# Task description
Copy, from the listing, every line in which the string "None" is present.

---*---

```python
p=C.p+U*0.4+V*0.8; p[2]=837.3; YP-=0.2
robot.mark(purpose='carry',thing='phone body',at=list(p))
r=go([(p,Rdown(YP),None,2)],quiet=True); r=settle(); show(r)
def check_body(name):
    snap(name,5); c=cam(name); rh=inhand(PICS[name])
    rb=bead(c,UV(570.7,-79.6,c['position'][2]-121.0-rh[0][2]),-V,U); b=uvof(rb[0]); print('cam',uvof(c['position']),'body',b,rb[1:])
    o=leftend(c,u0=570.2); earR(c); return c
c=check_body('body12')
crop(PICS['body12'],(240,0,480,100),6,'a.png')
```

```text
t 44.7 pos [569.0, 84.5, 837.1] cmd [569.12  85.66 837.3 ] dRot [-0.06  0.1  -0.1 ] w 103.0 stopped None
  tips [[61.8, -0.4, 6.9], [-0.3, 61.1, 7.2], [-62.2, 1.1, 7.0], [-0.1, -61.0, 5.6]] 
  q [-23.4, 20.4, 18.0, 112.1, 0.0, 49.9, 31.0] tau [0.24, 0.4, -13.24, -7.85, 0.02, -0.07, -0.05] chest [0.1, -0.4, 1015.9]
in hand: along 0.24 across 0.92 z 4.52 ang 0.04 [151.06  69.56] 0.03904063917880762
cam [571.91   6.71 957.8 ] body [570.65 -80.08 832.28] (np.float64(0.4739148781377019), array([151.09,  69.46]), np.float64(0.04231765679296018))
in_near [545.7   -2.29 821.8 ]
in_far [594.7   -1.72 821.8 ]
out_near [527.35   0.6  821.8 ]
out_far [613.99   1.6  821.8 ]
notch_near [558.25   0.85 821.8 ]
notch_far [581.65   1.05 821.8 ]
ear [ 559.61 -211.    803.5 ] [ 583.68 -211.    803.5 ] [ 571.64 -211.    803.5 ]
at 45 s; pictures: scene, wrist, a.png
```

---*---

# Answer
r=go([(p,Rdown(YP),None,2)],quiet=True); r=settle(); show(r)
t 44.7 pos [569.0, 84.5, 837.1] cmd [569.12  85.66 837.3 ] dRot [-0.06  0.1  -0.1 ] w 103.0 stopped None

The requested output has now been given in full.